Emphysematous pyelonephritis is a condition affecting kidneys, characterized by necrosis of the renal parenchyma. There is gas formation inside the collecting system of the kidneys, renal parenchyma and sometimes even in perirenal tissue. If there is gas only inside the renal pelvis, such condition is referred to as emphysematous pyelitis.
Emphysematous pyelonephritis is a condition predominantly affecting patients suffering from diabetes. Initially symptoms and signs are quite similar to those of acute pyelonephritis but as soon as the disease progresses damage to the organ becomes more severe and patients' lives seriously jeopardized.

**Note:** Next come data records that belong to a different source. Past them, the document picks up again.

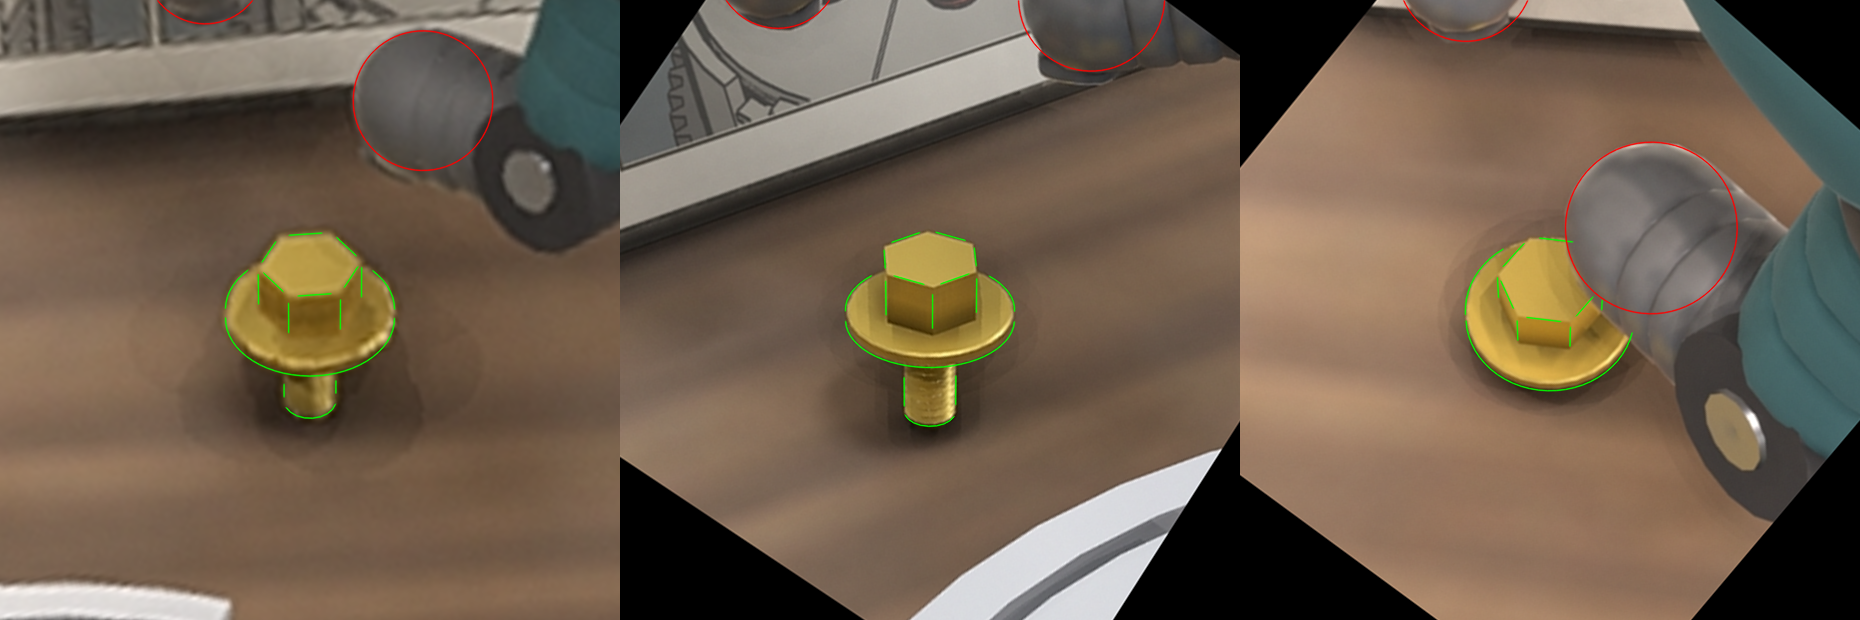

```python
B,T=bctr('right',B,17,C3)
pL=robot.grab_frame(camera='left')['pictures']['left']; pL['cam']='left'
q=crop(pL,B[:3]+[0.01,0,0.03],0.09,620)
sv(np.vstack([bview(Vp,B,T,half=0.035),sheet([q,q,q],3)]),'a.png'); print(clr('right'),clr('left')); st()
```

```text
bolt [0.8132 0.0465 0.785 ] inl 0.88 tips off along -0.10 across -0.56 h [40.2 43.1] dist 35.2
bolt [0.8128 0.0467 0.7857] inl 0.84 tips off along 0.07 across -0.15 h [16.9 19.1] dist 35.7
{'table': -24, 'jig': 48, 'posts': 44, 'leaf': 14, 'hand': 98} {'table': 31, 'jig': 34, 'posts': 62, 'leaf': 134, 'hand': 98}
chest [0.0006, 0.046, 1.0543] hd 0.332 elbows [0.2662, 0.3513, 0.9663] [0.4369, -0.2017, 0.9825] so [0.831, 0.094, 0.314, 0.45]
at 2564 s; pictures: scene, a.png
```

There have not been many patients diagnosed with emphysematous pyelonephritis which makes this medical condition rather rare. Nevertheless, it needs to be diagnosed on time and treated adequately.
Emphysematous Pyelonephritis Pathophysiology
In patients suffering from this medical condition there is gas accumulation in renal tissues. There is also an underlying infection with frequently a fulminating course, especially if left untreated. Even though diabetic patients are actually susceptible to urinary tract infections, not all of them will eventually end up with emphysematous pyelonephritis. The reason behind the onset of this medical condition may be connected with uncontrolled diabetes, high levels of glycosylated hemoglobin and weakening of the immune system.
There is one more condition quite similar in presentation to emphysematous pyelonephritis called xanthogranulomatous pyelonephritis. This disease is closely related to stones in nonfunctioning kidneys affected by severe Gran-negative infection. The similarity between the two conditions is in gas production and accumulation in the renal parenchyma and perinephritic space.
Emphysematous Pyelonephritis Clinical Characteristics
Even though the condition may affect individuals between 19 and 81 years of age, it is frequently reported in patients of 55 years of age. Women are more affected than men and 95% of all patients are actually those suffering from diabetes. Other 5 % includes individuals not suffering from diabetes, those with renal failure and immunocompromised patients.
Most of the time only one kidney is affected, predominantly the left one. Patients typically develop fever and abdominal/flank pain. Nausea and vomiting may occur as well. Progression of the disease is associated with dyspnea (shortness of breath), acute renal impairment, altered sensorium and shock. Thrombocytopenia (low amount of platelets) is another characteristic of the disease.
Advanced cases of emphysematous pyelonephritis are connected with crepitus over the flank area while pneumaturia occurs only if there is emphysematous cystitis present. Rarely, one may end up with subcutaneous emphysema and pneumomediastinum.
All in all, once the diagnosis is confirmed, patients are treated in hospital environment. The treatment is aggressive.